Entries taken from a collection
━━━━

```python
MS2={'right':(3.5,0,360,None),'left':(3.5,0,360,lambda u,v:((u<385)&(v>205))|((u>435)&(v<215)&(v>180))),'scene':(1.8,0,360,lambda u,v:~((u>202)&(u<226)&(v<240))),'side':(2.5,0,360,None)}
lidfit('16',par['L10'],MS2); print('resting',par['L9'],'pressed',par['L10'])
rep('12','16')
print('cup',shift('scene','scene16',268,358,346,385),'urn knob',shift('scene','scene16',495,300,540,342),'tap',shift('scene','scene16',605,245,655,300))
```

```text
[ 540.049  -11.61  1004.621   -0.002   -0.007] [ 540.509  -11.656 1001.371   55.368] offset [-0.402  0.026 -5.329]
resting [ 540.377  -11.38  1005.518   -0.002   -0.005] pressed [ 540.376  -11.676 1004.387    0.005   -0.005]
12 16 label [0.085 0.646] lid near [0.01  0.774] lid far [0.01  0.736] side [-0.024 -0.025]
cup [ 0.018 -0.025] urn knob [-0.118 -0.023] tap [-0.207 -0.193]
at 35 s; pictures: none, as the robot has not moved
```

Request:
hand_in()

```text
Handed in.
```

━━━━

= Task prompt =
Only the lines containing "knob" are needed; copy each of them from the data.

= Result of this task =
print('cup',shift('scene','scene16',268,358,346,385),'urn knob',shift('scene','scene16',495,300,540,342),'tap',shift('scene','scene16',605,245,655,300))
cup [ 0.018 -0.025] urn knob [-0.118 -0.023] tap [-0.207 -0.193]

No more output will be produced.